Difficult? No. Likely to happen? Also No.
If somebody is doing just fine for themselves running their business just as they are-- why in the world would they take on a customer with a list of demands that would require redoing the entire system they have in place. Perhaps you missed the part where Todd said there were 10 cars being completed along with his.
We think we're the center of the replica speedster universe here, but we represent a fraction of the actual owners out there, and an even smaller fraction of the prospective buyers. We can't even get site regulars to believe the stuff they read on this site regarding "issues" and the inability to get some builders to change how they do (or do not do) things for out-of-state buyers. The capacity for insanity (if insanity is defined by doing the same thing over and over and expecting a different result) is nearly infinite.
We are expecting this site to provide some impetus, to push builders into building better cars. We don't have that kind of horsepower-- we never have, and never will. I sold my second car when I came to the cold, hard realization that JPS had built the best car he was going to without me standing over his shoulder. The things he could do well, he did well. The things he couldn't do were never going to get done by him. My choice was to build a car myself, or have it built by somebody I knew would be as particular as I was. Thank the Lord for Henry Reisner.
We collectively welcome new owners to the madness. The answer here is to "stop the madness".
We need to stop acting like "it's all good" just because some guys get decent cars from problem builders. "75% of the time it works every time" is not the same thing as somebody providing consistent build quality. It's madness.
Yeah, Kias have decent build quality for $17K. Kia's new plant in West Point has the capacity to build 360,000 cars a year. For the US market. That represents a fraction of their worldwide production capacity. There's an economy of scale that makes comparing what a Kia costs to what a replica Speedster costs a matter of apples and oranges. We need to stop that. Hand-made custom things cost what they cost. If somebody could build a decent replica for less (and sell it at a profit) I'm sure they would. SAS builds a replica for $30K, and has gone bankrupt twice (three times?) in recent memory. Expecting top-notch cars for below market prices is madness.
"Sorting" is to be expected. Brakes that don't work, paint that is lousy, and steering that is unsafe does not constitute "sorting". Jack Crosby's car had the pan cut incorrectly-- it took Jake Raby a TON of time to try to straighten the driveline out. This is not "sorting"-- this is horrible build quality. I had a car with a $5000 hardtop with a glue-in headliner with raw edges and a header that didn't pull within 1/4" of the windshield frame in spots.

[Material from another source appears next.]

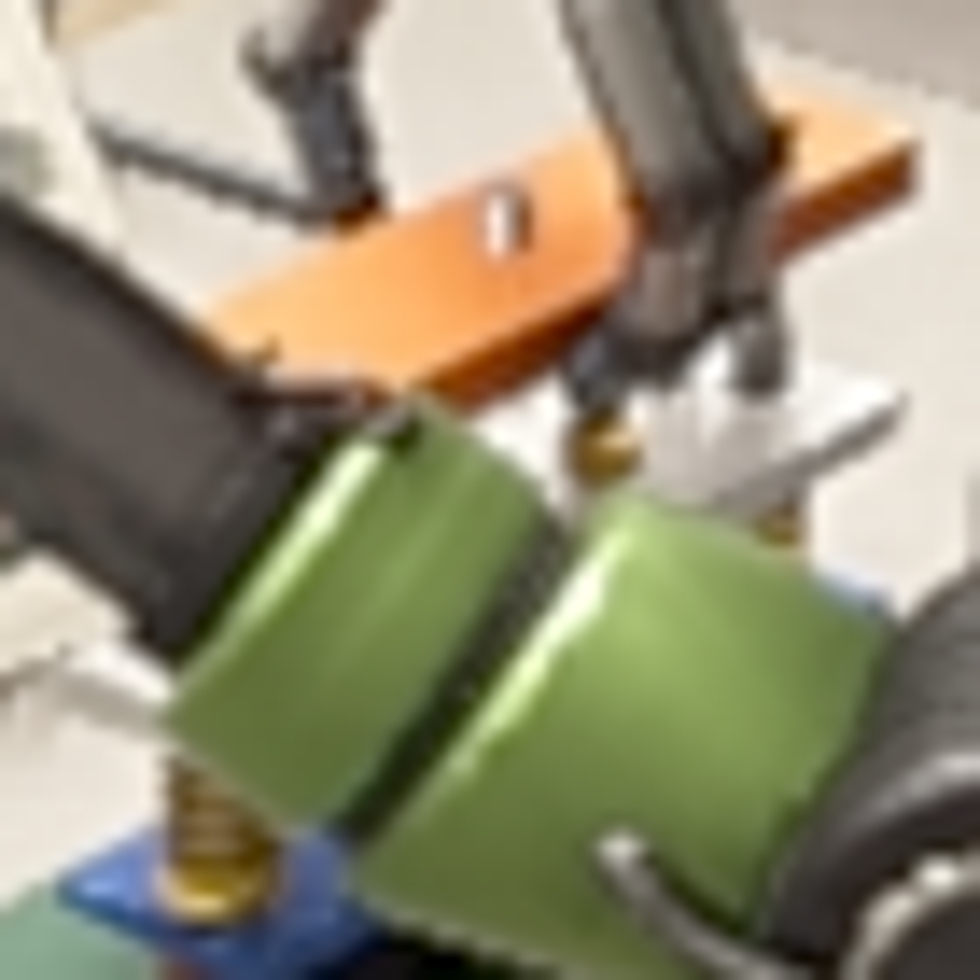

I fixed it for another $2000. This wasn't "sorting", this was just criminal neglect. It's madness.
When a prospective new buyer like Annalise or Todd posts excitedly about their new car, and how great it's going to be, and how it's all good-- we need to stop drinking the collective Kool-Aid, jumping on the happy-time bandwagon, and then acting shocked (SHOCKED!, I tell you) when the inevitable happens. It happens a lot. It's happened a lot for 10 years, at least. This is madness.
A buyer does not always get what he pays for, but he always pays for what he gets.